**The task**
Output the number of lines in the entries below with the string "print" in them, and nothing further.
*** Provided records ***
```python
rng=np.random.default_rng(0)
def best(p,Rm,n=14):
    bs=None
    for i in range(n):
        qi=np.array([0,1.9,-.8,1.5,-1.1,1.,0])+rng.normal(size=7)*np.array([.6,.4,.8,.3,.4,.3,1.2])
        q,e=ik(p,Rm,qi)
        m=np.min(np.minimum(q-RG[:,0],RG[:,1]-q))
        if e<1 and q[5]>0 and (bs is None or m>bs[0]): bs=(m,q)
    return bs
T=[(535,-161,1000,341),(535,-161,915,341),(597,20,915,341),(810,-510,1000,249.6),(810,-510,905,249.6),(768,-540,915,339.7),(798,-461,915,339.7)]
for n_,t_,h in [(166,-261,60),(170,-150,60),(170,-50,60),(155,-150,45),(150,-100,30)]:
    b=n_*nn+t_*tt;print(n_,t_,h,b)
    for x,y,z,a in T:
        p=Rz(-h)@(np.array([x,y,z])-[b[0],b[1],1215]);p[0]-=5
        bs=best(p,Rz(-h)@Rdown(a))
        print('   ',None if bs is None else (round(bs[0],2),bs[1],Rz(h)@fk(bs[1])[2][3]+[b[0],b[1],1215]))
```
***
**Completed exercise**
2